On Wednesday, Turkey’s President Recep Tayyip Erdogan said his country had cut all relations with Israel. Erdogan never misses a chance to grandstand on Muslim resentment toward the Jewish state, yet he had until now avoided breaking ties. These are all clear signals from leaders friendly to Trump that they’re unwilling to be part of maximalist Israeli policies.

Of course, what politicians say on the public stage is often a poor guide to their actual plans. Arab leaders may have condemned Israel over Gaza, for example, but they were happy to see Hamas and Hezbollah damaged and, notably, haven’t terminated the Abraham Accords normalizing relations with Israel, signed during Trump’s previous term. They even quietly helped Israel defend itself against Iranian missile attacks.

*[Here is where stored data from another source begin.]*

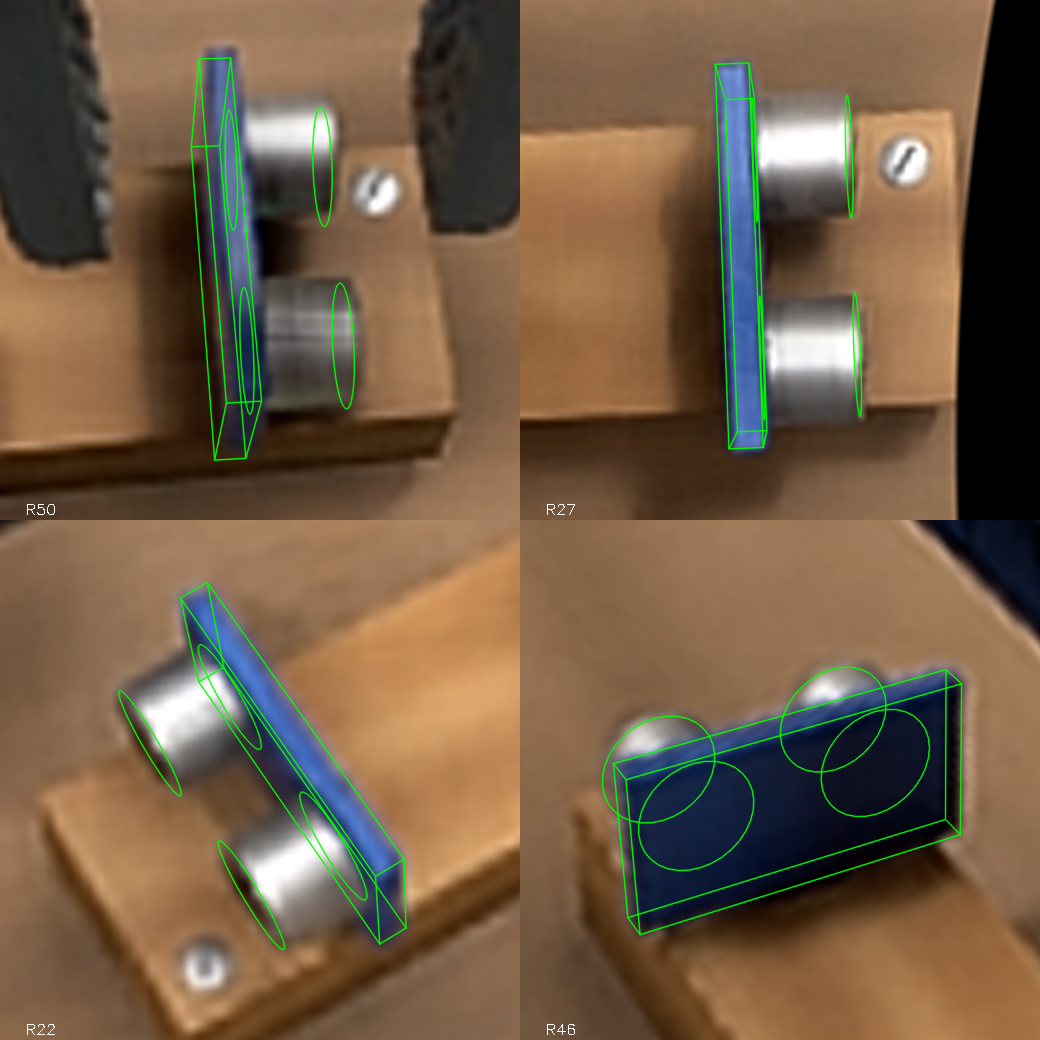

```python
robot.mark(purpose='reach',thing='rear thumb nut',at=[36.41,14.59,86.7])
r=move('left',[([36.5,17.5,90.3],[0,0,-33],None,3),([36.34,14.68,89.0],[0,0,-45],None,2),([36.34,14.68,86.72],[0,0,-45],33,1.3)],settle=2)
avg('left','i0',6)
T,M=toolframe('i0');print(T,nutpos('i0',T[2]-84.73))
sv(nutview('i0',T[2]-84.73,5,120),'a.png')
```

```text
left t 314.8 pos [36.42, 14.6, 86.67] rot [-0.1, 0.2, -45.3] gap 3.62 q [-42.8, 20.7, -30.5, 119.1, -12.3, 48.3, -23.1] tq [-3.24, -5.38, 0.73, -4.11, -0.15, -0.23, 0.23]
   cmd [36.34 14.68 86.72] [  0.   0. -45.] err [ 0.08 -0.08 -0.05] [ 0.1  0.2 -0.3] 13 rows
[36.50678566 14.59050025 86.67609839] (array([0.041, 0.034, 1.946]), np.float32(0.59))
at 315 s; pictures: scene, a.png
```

“There is a whole element of theater to this,” said Fleur Hassan-Nahoum, Jerusalem’s deputy mayor and a special envoy for innovation in the Israeli foreign ministry, reminding me of the origins of the accords.

It was 2019. Netanyahu had — note the current echo — announced plans to annex the Jordan Valley, an area accounting for about 22% of the West Bank. He said he had US backing for the move, but faced with an international outcry the Trump administration persuaded Israel to give up on the plan. In exchange, Netanyahu got an agreement from the United Arab Emirates to formally normalize relations with his country. The UAE was later joined by Bahrain, Sudan and Morocco. Saudi Arabia had been set to sign a still more consequential deal until Hamas iced that possibility with its Oct. 7 attack, and the inevitable Israeli response that followed. 

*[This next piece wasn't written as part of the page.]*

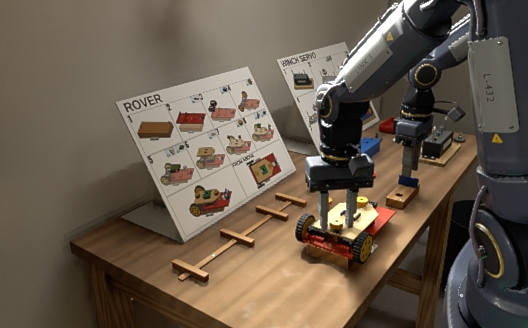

Saudi Arabia will ultimately play ball with Trump on Israel, says Hassan-Nahoum, because the kingdom “is interested in one thing: a defense pact with the US so they are protected from Iran.” I’m not so sure. That was true in 2020, but I don’t think it’s as binary a choice anymore. MBS’ guiding focus is now the stability he needs for his Vision 2030 plan to diversify the Saudi economy and create jobs. Iran, meanwhile, has become less scary to the kingdom, though that could of course change if it breaks out to build nuclear weapons.

A major attack on Iran’s oil infrastructure or nuclear program  — and the retaliation against Saudi assets and tanker shipping lanes it would likely prompt — would likely put MBS’ new top priority at risk. And though he may not care much about the Palestinians, his father King Salman bin Abdulaziz does. So do most other Saudis. That could limit cooperation with Israel.

Trump may again be able to square all these circles with the kind of transactional deal-making that proved so successful in the case of the Abraham Accords. But if so, Netanyahu again won’t be able to have it all: annexation and occupation for the Palestinian territories, support for a decisive attack on Iran and integration with the Arab world.

Sacrificing the last of these for the former would be a poor long-term choice for Israel, as well as a human tragedy for ordinary Palestinians. It’s worth remembering that Oct. 7 revealed a serious flaw in the Abraham Accords: They pretended the Palestinian question didn’t exist.